We talked to Ben Robinson of Exeo Energy, solar panel installers and here is what he said about it.
First of all, how are you and your family doing in these COVID-19 times?
Ben Robinson: I am fortunate that none of my family have been badly affected by Covid apart from the inconvenience of lockdowns, isolation, and quarantine. My mother lives alone and is a very sociable person, but she has a garden to tend to and has been busy clearing the loft and sorting through her life’s collection of artifacts!
Tell us about you, your career, how you founded Exeo Energy.
Ben Robinson: I am a qualified industrial designer that started in the renewable energy sector in 1999 following my degree as a trainee for Dulas Ltd for the solar international team, initially producing technical drawings for off-grid solar solutions around the world, including vaccine & blood refrigeration, telecoms, and borehole water pumping. I soon joined the marketing team as Marketing Manager and then eventually the solar UK team as Sales Manager. We installed the first domestic grid-connected PV system in the UK (amongst others), providing generation data to the DTI to prove the viability of solar PV in the UK. We then secured framework supplier status for phase two of The Low Carbon Building Programme and delivered many MWp of solar PV, solar thermal, and small-scale wind via our network of installers under the brand The Low Carbon Partnership. The solar UK team then grew rapidly following the introduction of the Feed-in Tariff splitting into a wholesale and a projects team. I worked up to Director level, and we won numerous awards and major contracts during that time, including The Queens Award for Enterprise in 2004, Renewable Energy Installer of the Year in 2009, and I personally secured a £4.3m PV installation contract to deliver solar PV across social housing in the southeast of England. After 13 years at Dulas, I became the Business Development Manager at BayWa re Solar Systems, the large German PLC that we divested the solar wholesale business to in 2011. After 6 years at BayWa re and the passing of my father in September 2017, I took some time out in the Alps before returning and joining Exeo Energy and Cambridge Solar as a Director. I have various additional businesses that I am also involved in, including the food security companies set up by my father (1 x NGO in Uganda, 1 x CIC and 1 x Ltd company based in Aberystwyth) and coastal group holiday accommodation, wedding venue, studio, workshops, and boatyard, etc. in mid and northwest Wales.
How does Exeo Energy innovate?
Ben Robinson: We are constantly developing internal solutions for quality management and continuous improvement. From an administration perspective, we are always introducing new internal processes and software systems to improve efficiency across all areas of the business. We have developed tools and are always updating their functionality, such as a site survey form that is completed whilst on site that then sends and records the data to the cloud so that it can then be easily imported to our proposal tools, which will automatically send that data from a spreadsheet to a word document.

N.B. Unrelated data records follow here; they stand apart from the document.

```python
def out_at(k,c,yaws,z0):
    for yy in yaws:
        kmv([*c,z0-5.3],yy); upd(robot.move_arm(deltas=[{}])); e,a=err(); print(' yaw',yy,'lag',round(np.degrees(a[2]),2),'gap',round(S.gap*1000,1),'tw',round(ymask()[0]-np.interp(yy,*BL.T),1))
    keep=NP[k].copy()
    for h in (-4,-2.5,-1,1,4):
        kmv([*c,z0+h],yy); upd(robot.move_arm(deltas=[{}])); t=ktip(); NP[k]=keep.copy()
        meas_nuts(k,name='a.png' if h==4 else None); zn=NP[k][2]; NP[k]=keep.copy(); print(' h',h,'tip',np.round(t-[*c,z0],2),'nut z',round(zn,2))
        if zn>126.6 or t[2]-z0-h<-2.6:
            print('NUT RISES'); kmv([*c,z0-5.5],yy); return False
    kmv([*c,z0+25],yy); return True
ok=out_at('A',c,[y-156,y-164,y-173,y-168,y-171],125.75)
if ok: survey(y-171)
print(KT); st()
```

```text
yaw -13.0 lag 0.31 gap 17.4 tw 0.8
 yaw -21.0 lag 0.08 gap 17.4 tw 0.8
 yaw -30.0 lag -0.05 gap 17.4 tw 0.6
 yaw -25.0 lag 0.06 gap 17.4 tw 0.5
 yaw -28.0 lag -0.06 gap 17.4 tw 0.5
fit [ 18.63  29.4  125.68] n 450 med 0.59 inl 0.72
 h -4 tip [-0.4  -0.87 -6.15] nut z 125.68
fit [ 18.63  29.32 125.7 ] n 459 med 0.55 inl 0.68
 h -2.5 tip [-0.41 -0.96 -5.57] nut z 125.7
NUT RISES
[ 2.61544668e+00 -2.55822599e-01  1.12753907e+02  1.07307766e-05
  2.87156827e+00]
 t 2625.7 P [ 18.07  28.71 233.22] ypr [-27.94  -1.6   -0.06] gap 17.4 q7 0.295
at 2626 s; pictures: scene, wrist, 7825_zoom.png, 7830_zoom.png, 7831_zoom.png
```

How the coronavirus pandemic affects your business, and how are you coping?
Ben Robinson: During the initial lockdown, we were unable to enter homes, work on building sites or undertake site visits, etc., so we had to furlough staff and move installation dates. It was difficult to know how things were going to develop, so we assumed the worst and made the most of any financial assistance available. It seems that people are now thinking about solar more, having perhaps done all other DIY projects and seen how much power they use by working from home.
Did you have to make difficult choices, and what are the lessons learned?
Ben Robinson: Our business model means that staff can work from home easily, and as we use long-standing sub-contractors as well as internal staff, we are able to reduce or increase the workforce very easily. This was invaluable during the pandemic, and we are set up in this way due to the requirement to be able to expand and contract thanks to the volatility of the renewable energy markets with Feed-in Tariff and government policies changing as soon as a new party is in power, etc.
What specific tools, software, and management skills are you using to navigate this crisis?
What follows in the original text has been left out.